Ion Switching Challenge

Subhankar Halder
3 min readMar 3, 2020

During my time at the university, my roommate would often take me to his research lab. He was a graduate student at the Department of Computational Biology and frequently spent the nights working on his protein design experiments. His work involved designing proteins to change the behavior of ion channels.

Ion Channels act like gatekeepers — restricting and granting access to electrically charged particles called ions to pass through a channel pore. Ion Channels are an integral part of all humans and a detailed study could help us develop pharmaceutical products for various diseases.

When Kaggle started the Ion Switching Challenge, I recalled my days at my roommate’s lab and decided to take a shot at the competition. The challenge is to predict number of open channels based on signal data.

Dataset

The dataset for this competition is not complicated. Here’s a snapshot of the training data:

Train Data Snapshot

So, we just have three columns: time, signal and open_channels.

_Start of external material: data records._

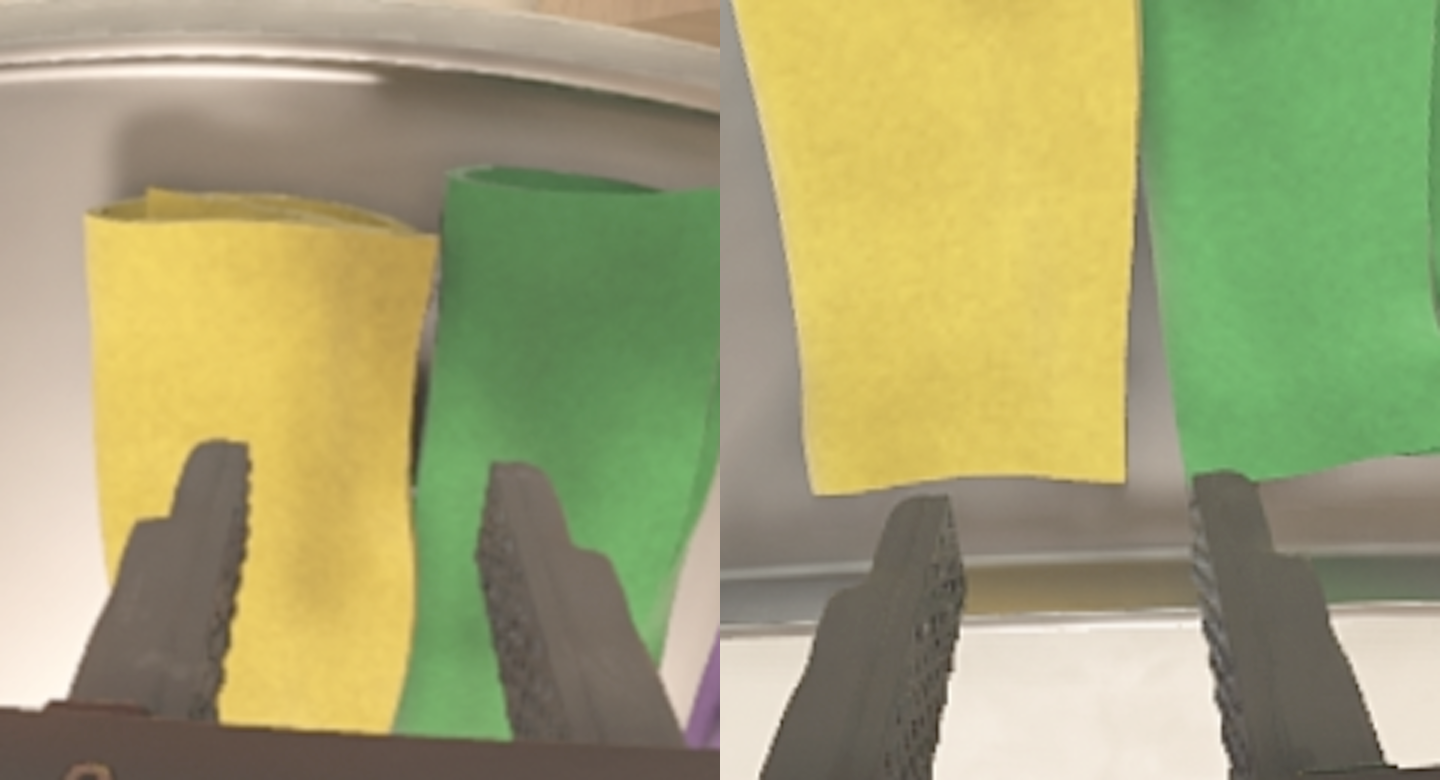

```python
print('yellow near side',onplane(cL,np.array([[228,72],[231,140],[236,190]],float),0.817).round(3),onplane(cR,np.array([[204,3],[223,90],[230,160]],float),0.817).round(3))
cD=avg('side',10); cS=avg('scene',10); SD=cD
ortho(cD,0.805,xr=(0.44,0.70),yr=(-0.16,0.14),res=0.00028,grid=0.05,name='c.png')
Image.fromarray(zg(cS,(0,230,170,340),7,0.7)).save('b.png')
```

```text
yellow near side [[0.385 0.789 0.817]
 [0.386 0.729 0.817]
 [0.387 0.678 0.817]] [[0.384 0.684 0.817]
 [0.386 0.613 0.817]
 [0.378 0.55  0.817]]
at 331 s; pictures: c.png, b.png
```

We do have a lot of rows.

Here’s a count of open channels in the training set:

In this competition, we need to predict the number of open channels for the signal and time data. Here’s a snapshot of the test data:

Test Data Snapshot

LightGBM + XGBoost + CatBoost

My initial plan was to use XGBoost as a solution to this competition problem. Boosting algorithms usually does well for this kind of data. However, one of the Kagglers shared a kernel that ensembled LightGBM, XGBoost and CatBoost all together. I implemented the shared kernel and got a better score than my single XGBoost model.

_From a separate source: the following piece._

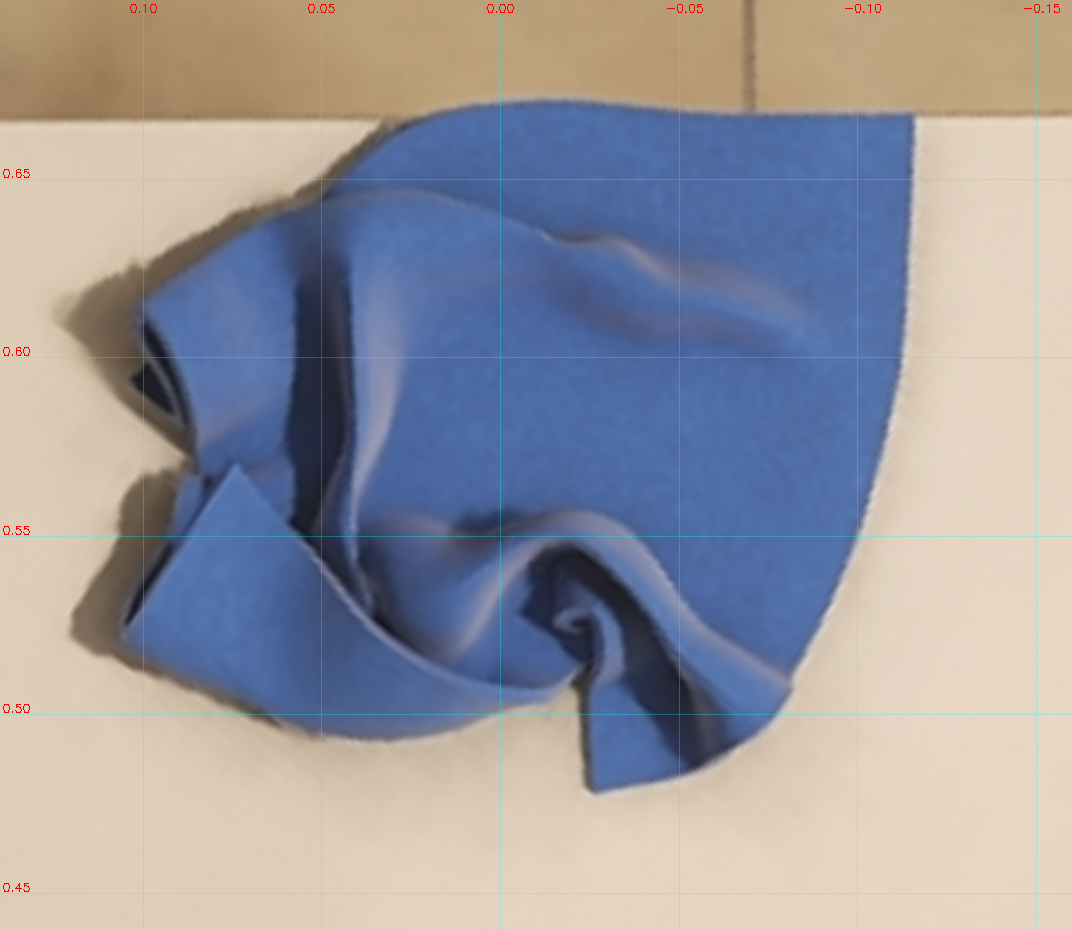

I found some Kagglers using UNet to make channel predictions and I was quite taken aback. To my knowledge, UNet is usually used to segment images. This was the first time I saw an image neural network being used to predict structured data.

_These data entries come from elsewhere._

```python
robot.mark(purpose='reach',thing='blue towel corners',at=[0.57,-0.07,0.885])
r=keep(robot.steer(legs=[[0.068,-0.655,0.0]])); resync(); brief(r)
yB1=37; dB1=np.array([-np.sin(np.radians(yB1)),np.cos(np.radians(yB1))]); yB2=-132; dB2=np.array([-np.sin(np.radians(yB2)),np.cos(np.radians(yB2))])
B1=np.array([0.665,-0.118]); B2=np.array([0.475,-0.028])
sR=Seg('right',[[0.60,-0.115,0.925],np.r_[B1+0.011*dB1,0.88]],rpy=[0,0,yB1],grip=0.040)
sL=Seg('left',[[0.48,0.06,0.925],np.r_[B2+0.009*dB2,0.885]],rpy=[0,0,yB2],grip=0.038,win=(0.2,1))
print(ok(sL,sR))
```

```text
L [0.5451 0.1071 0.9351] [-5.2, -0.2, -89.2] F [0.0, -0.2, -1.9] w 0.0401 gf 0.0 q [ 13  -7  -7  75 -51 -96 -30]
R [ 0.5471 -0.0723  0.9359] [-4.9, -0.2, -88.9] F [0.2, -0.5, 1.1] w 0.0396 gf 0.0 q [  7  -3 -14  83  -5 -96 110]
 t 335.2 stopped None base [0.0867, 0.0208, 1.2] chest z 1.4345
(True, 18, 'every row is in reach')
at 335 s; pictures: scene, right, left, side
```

I asked this question on the Kaggle discussion forums as to how such networks are being used to predict ion channel data. The host of the competition replied that images are just data — so one could arrange the data of this competition in the form of an image array and make predictions. And it struck me that he was right! Neural networks make predictions on array data. I was like, “Of course! Why didn’t I think of this? I am so dumb!”

These are still early days for the competition. I am thinking of implementing CNNs, time series models and LSTMs in the future. Wish me luck!